In May of this year, Kwesi Andam, the Vice-Chancellor of KNUST, waded into this debate with a tirade about local languages being spoken on the air waves. His point was that English was important in Ghana’s economic development, and since academic culture was English-based, it is that language which should dominate the air waves. While no other article challenged Professor Andam’s view, the comment section of the article went into an overdrive of fulminations. Most of the comments were against his opinion. You would think the great professor would know better. Surely he must be familiar with the English spoken in India or Pakistan? Most educated citizens of these countries may not have figured out how to pronounce “victory” (comes off Wictory), but the growth in development and their status in the world economic order should put the lie to the prof’s concerns. The Ghanaian print media, an English-only industry, has done little to improve the quality of English and content offered to readers.

Is it also lost on Professor Andam that broadcasters have an economic interest in reaching consumers who would be more receptive to programs in the local language of their preference? Personally, I enjoy hearing different languages on radio or anywhere else. Hearing Hausa or Fante is music to my ears. On a Twi talk radio a few years ago, the topic around valentine’s day was “who are more romantic, men or women?” The phone-ins were funny and entertaining, all of which would have been lost in English translation.

Some sentiments and emotional outbursts are better expressed and understood in their native state, unedited. Recall the match with USA during the 2006 FIFA World Cup. Mensah, the Ghana defender, chased after the ball in a bid to retrieve it and avoid a throw in, but he tripped, crashing into the line of spectators. And being the only Ghanaian in a diverse Toronto group of TV viewers, I heard him exclaim, “Adjayne!” I thought, what a true patriot! I also wondered, in a similar situation, what kind of emotional outburst would have come from these privileged unilingual types? “Ouch?” or “Damn?” Somehow these expressions sound contrived coming from an African.
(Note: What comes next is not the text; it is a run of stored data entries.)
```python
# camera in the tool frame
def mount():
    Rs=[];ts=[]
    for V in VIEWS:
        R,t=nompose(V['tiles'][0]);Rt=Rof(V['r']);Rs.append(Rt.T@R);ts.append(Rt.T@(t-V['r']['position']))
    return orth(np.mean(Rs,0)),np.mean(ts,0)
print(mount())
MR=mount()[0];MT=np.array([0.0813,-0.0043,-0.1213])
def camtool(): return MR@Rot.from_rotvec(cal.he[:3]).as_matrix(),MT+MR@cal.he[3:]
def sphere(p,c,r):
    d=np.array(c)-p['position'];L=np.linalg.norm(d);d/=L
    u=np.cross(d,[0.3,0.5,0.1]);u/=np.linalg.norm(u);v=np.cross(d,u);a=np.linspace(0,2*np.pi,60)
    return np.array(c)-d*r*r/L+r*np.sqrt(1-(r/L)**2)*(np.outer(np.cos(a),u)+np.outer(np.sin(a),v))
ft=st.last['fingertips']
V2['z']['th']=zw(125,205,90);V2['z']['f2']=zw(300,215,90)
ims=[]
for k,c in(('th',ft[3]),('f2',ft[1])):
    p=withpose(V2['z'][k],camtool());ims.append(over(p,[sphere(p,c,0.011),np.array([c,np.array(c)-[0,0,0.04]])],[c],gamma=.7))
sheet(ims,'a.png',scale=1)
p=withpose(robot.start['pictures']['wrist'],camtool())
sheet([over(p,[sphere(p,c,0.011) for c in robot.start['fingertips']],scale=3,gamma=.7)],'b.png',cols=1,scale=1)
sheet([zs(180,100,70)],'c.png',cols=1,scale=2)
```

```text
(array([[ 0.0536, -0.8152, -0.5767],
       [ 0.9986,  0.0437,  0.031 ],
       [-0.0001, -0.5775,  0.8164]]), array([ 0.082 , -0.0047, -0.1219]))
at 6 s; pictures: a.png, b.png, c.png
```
On my last day in Ghana, I drove to Kokrobite, a fishing village about 18km from Accra. When I got to the beach, there was a big haul of fish that had just been offloaded from the canoe. I saw a caucasian woman, late twenties, negotiating a sale with one of the fishermen. I moved closer to pay attention to the sale. Arizona native, she said, and had been in Ghana for three years. I have a negotiating rule, and it has rarely failed me. In transactions of this type, I pay half of what the foreigners pay. This is not racism, it’s market intelligence. I wring it out of the seller. Only this time it did not work. After considering the quantity that Ms. Arizona desired, the seller called out the price, 220 thousand. “Aah! ejala wa chohn,” Ms. Arizona shot back in perfect Ga, without any self-awareness or cuteness. Impressed, I asked her how and why she picked up the language so quickly, and she said she lived with a family that encouraged her to speak Ga, and felt the way to understand the culture and function in it was to embed herself, language included. She closed the transaction at 120, near the 50% rule. When I said “Bye,” she replied in Ga, “Yaa wo odjogbaa.” Let’s hope Ms. Arizona’s gesture of cultural acceptance would be an inspiration to all Ghanaian youth, who will be the community and business leaders of tomorrow.
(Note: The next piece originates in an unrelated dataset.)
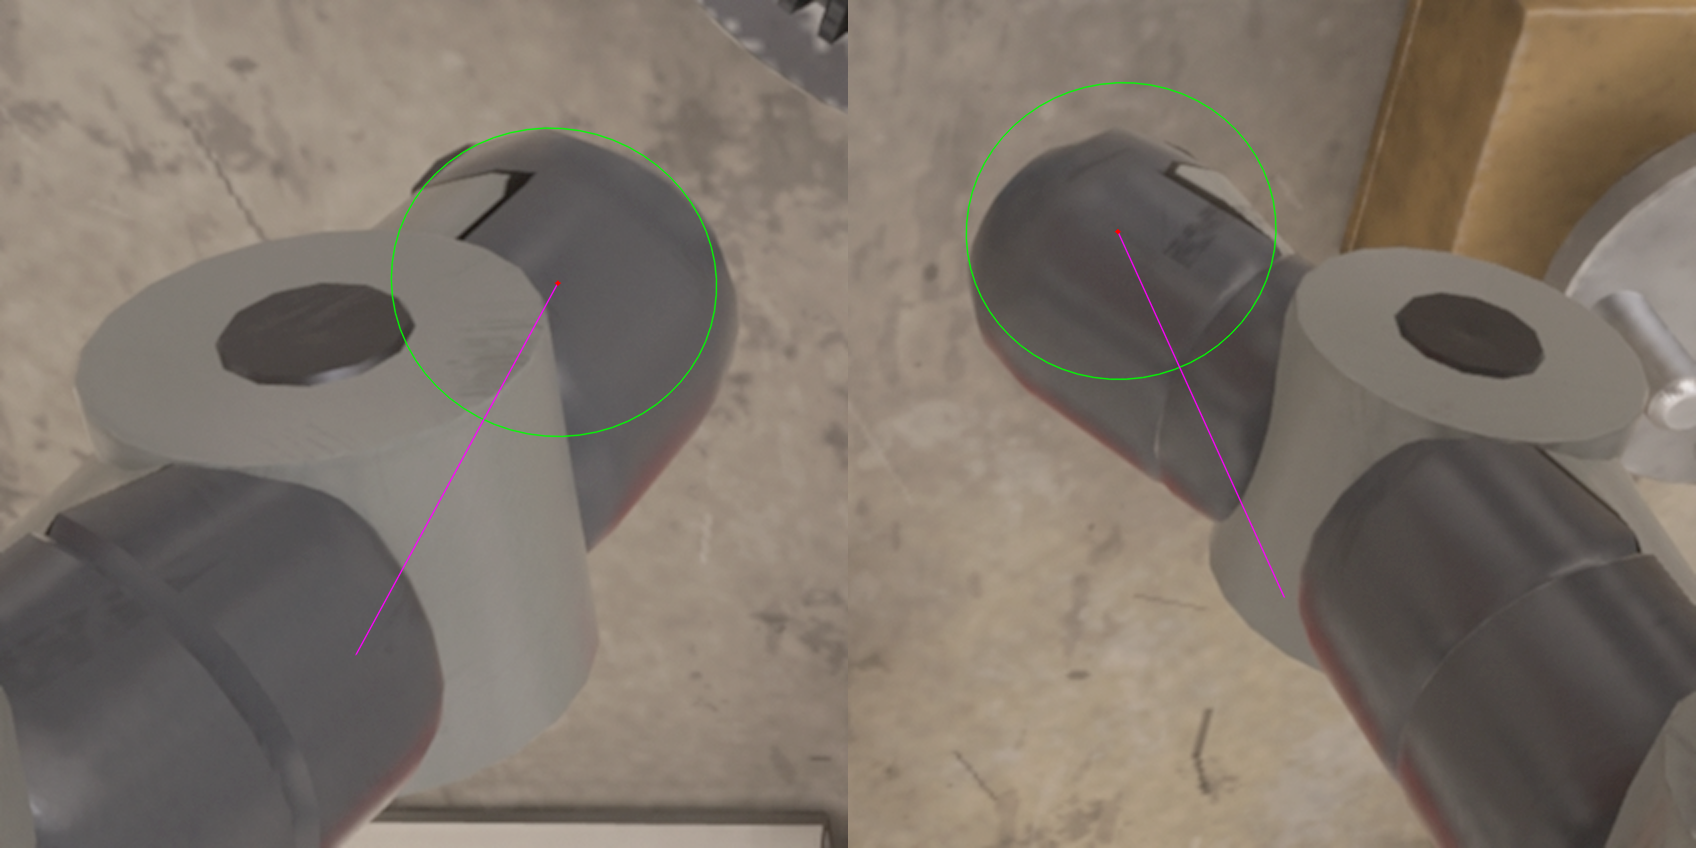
POSTSCRIPT: Two weeks ago, as this article got ready for publication, I asked a friend, Robert Awuah of Atlanta, Georgia. for editorial input. He had to put me on hold as he explained something to his twelve year old son, in Twi. It was homework time with his son, he told me. I asked him what he thought of the theme of this article, and he shared his own experience on this topic. A few years ago he and his son stayed with a friend in Ghana, and discovered that his friend’s children did not speak Twi. Robert’s son had to teach the lads how to speak twi. In Atlanta, Robert speaks only twi in Ghanaian formal gatherings. Ironically, he said, it is those less equipped than he, who criticize him for not communicating in English. He reminds them that as a college professor, he works exclusively in English, and that should be enough English.

By Lankai Lamptey, Toronto

Views expressed by the author(s) do not necessarily reflect those of GhanaHomePage.